Mr. Packwood said he had asked the chairman of the Ethics Committee, Sen. Mitch McConnell, a Kentucky Republican, whether the expulsion recommendation was based on the allegations concerning women or on the other charges. He said that Mr. McConnell replied that the committee members had varying reasons.

The case against Mr. Packwood stems from allegations that he engaged in sexual misconduct with 19 women over more than two dozen years. In one case, which came to light this summer, the woman was a 17-year-old intern at the time of the alleged offense.

The Ethics Committee also found "substantial and credible" evidence that Mr. Packwood had solicited a job for his ex-wife from lobbyists and business people with interests before committees where he was an influential member.

If Mr. Packwood resigns from the Senate, he will keep his retirement pay, health benefits and the privileges of being a senator, including access to the floor and to his party caucus, according to Senate sources. If Mr. Packwood is expelled, he would lose those benefits.

Yesterday's decision paves the way for a striking finale to a nearly three-year saga that has careened between soap opera and theater of the absurd.

The first of what ultimately became nearly two dozen allegations of sexual misconduct by the senator between 1969 and 1990 were published in newspaper accounts after Mr. Packwood won election to a fifth term in 1992.


Mr. Packwood acknowledged that he might have been guilty of "boorish" behavior, which he blamed mostly on heavy drinking. He sought treatment for alcoholism and tried to put the issue behind him even as Oregon voters were seeking ways to impeach him or force a new election.

By late 1993, a quiet probe by the Ethics Committee broke open when Mr. Packwood refused to turn over this diaries.

After an extraordinary and embarrassing two-day debate on the Senate floor, Mr. Packwood's colleagues voted overwhelmingly to force him to release the diaries -- a decision he fought through the federal courts and lost.

But it wasn't until May that the committee finally reached a preliminary decision -- finding "substantial and credible evidence" that he had engaged in a pattern of sexual misconduct, tampered with the diary entries, and solicited a job for his ex-wife from lobbyists and businessmen with interests before his committee.

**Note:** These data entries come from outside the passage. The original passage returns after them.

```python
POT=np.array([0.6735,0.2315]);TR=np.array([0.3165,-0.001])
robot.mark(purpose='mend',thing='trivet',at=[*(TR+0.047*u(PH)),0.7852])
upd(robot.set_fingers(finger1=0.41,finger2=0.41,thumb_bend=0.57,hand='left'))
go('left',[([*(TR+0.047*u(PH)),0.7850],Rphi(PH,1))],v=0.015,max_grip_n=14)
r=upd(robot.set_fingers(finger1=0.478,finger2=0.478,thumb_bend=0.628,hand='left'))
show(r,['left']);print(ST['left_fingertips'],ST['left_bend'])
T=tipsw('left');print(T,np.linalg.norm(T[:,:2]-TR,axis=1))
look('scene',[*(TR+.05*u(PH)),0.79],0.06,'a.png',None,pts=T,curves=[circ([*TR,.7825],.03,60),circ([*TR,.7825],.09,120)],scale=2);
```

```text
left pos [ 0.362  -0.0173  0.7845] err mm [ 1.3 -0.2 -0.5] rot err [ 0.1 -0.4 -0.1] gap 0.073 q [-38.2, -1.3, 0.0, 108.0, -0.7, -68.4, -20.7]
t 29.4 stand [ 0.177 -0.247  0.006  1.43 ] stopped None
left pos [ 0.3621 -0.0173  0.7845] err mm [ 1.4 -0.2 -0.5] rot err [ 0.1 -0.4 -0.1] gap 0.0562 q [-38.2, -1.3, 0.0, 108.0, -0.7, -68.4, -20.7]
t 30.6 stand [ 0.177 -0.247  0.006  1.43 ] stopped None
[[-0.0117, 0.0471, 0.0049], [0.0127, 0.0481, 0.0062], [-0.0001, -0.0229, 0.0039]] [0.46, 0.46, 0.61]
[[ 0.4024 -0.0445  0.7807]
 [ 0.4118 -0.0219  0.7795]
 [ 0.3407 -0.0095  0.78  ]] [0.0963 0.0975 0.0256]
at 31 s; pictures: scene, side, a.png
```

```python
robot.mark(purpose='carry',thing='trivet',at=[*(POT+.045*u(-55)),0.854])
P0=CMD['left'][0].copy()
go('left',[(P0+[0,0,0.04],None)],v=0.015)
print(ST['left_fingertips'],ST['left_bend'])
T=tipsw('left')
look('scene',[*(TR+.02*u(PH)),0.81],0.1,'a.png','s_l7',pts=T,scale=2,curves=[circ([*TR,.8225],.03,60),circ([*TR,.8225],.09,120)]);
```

The panel apparently was prepared to announce its findings and recommendations in the Packwood case shortly before the Senate adjourned in early August. But action was delayed when two additional women came forward, including a former Senate intern who was 17 at the time of the alleged incident.

Most of Mr. Packwood's colleagues were startled -- and some Republicans supporters were angered two weeks ago -- when the senator suddenly reversed course and requested the public hearings he had stoutly resisted.


Mr. Packwood explained that he changed his mind after learning that the committee intended to release all of its "relevant" depositions and interviews with witnesses and the women who have leveled charges against him.